By Jeanne Venella, DNP, MS, RN, CEN, CPEN; and John Zaleski, PhD, CAP, CPHIMS
Every year, the ECRI Institute, a federally certified patient safety and research organization, publishes a list of the top healthcare technology hazards, compiled by a team of engineers, scientists, clinicians, and patient safety analysts based on investigations, medical technology testing, literature reviews, and interviews with myriad health system stakeholders. This year’s report ranked “undetected opioid-induced respiratory depression,” or OIRD, as the fourth greatest technology threat for 2017 (Health Devices & ECRI Institute, 2016).
According to the report:
Patients receiving opioids … are at risk for drug-induced respiratory depression. If not detected, this condition can quickly lead to anoxic brain injury
or death. … Drug-induced respiratory depression is of particular concern for patients receiving parenteral and neuraxial opioids in medical-surgical and general care areas. However, it is also of concern for hospital or ambulatory surgery/endoscopy facility patients receiving opioids during procedural sedation and while in the post-anesthesia care unit. (Health Devices & ECRI Institute, 2016)

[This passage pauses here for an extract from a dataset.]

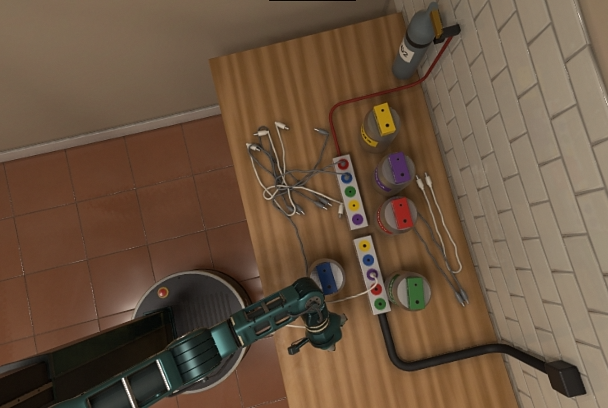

Greater use of patient-controlled analgesia (PCA); increasing numbers of patients presenting with chronic disease or comorbidities, such as obesity and diagnosed or undiagnosed sleep apnea (San Diego Patient Safety Council, 2014); and sporadic monitoring protocols have all significantly increased the risk of adverse or fatal opioid-related events, such as respiratory depression.
Health system leaders are seeking ways to increase the safe and monitored administration of sedation medications. The results thus far are underwhelming. According to the Association for the Advancement of Medical Instrumentation (AAMI) Foundation, 50% of medication deaths are attributable to opioids, and each year more than 20,000 patients administered opioids experience respiratory depression arrests—costing the U.S. healthcare system $2 billion each year (Williams, 2014).
A best practice with barriers
One potentially effective countermeasure is better monitoring protocols. Current practices are neither adequate nor comprehensive. For example, one of the most common monitoring methods—periodic physical spot checks by direct-care clinical staff—can leave patients unmonitored up to 96% of the time (Williams, 2014). As such, The Joint Commission, the Anesthesia Patient Safety Foundation, AAMI, and other healthcare advocates broadly recommend continuous respiratory monitoring as a best practice.
The challenges associated with reducing respiratory events are significant and many, including the financial implications of adding costly monitoring devices and full-time, direct-care staff. Further, improvements to monitoring are clearly necessary: According to The Joint Commission’s Sentinel Event database, 29% of adverse events are related to improper patient monitoring (The Joint Commission, 2016).